Le château de verre de Jeannette Walls


Ma soeur a vu Le château de verre sur ma table basse et m’a dit : « Oh, j’ai lu ça. Il est une sorte de . . .  » puis elle s’est arrêtée et nous sommes restés tous les deux étrangement silencieux pendant une minute. « Bon, j’allais dire, c’est un peu comme nous, un peu, mais pas -« 

« Ouais, » dis-je. « Je n’allais pas le dire – parce que pas tout – »

« Oui, pas tout. »

Nous n’en avons plus reparlé.

Quand j’ai vu ce livre pour la première fois, je pense que je suis mort un peu à l’intérieur à cause de la couverture. je n’ai pas détesté Les secrets divins de la fraternité Ya Ya comme je détestais La chaise sirène ou (*frisson*) Bâtard de Caroline, mais quand il y a une petite fille sur la couverture d’un livre, qui a l’air toute innocente, c’est comme un film avec le mot « Education » dans le titre. Vous savez juste que vous êtes dans un voyage publié sur le canapé du psychiatre. Kiddy-sexe et introspection. Je ne dis pas que les gens ne devraient pas raconter leurs histoires (je veux dire, regardez-moi, je suis sur votre site Web pour raconter mes histoires), mais je pense que les gens devraient comprendre quelle est leur histoire avant d’essayer pour le dire. Ou du moins avant qu’ils ne me le fassent lire. Désolé, c’est un peu con de ma part de dire, mais je pense juste que beaucoup de livres avec des petites filles innocentes sur la couverture sont vraiment arrogants. Ils ont le sentiment que depuis qu’un homme a fait quelque chose d’horrible, tout ce que font les femmes, y compris danser autour d’un feu avec des amies ou prendre des amants exotiques, fait simplement partie du cercle d’amour de la guérison de la nature. Je suis tellement fan des femmes, et donc je le prends personnellement quand nous avons l’air d’abrutis.

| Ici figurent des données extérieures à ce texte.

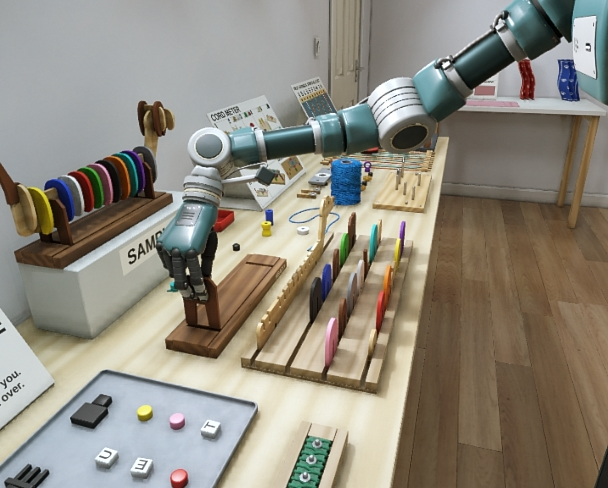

Ce livre n’a absolument rien à voir avec sa couverture. Je n’ai jamais écrit de critique dessus parce que je pense que c’est un livre parfait, et comment critiquer un livre parfait ? Je suis comme Wayne et Garth quand ils rencontrent Alice Cooper. Ce livre est mon Alice Cooper. Je suis sûr que ce ne serait pas l’Alice Cooper de tout le monde, mais pour moi, c’est exactement ce que devrait être un livre. Tout dans le livre est simple, concis et bourré d’action. Ça me fait rire et ça me fait pleurer. Les gens sont incroyables, mais profonds, intelligents et humains. À certains égards, je pense que ce livre est la grande histoire américaine, mais c’est l’histoire dont aucun de nous ne parle et que nous vivons tous. À d’autres égards, le livre est si spécifique et personnel à la famille Walls que je n’aurais jamais imaginé les histoires si on ne me les avait pas racontées.

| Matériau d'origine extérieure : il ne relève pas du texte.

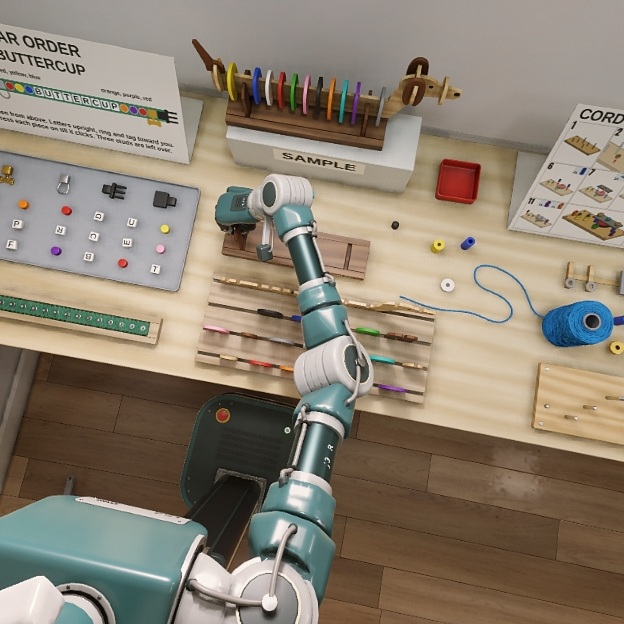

Virginia Woolf et Rainer Maria Rilke, deux des personnes les plus sages que j’ai lues, se demandent toutes les deux quand et comment les femmes pourront raconter des histoires sans avoir le sentiment d’être des femmes. Comment pouvons-nous écrire, ou même vivre, non pas comme des réactions aux hommes, mais comme des maîtres séparés de nos propres expériences ? Je ne sais pas où se situent les genres sur le continuum espace/temps du respect mutuel, et je pense qu’il y a probablement des spécificités liées au genre dans toute histoire (peut-être que c’est juste naturel et même pas mauvais), mais il y a quelque chose à ce sujet livre qui est juste humain et fort. C’est compatissant et sans faille. Oh, je déteste les adjectifs. Lisez simplement le premier chapitre de ce livre, et si vous ne le trouvez pas convaincant, ne continuez pas à lire car ce n’est probablement pas pour vous.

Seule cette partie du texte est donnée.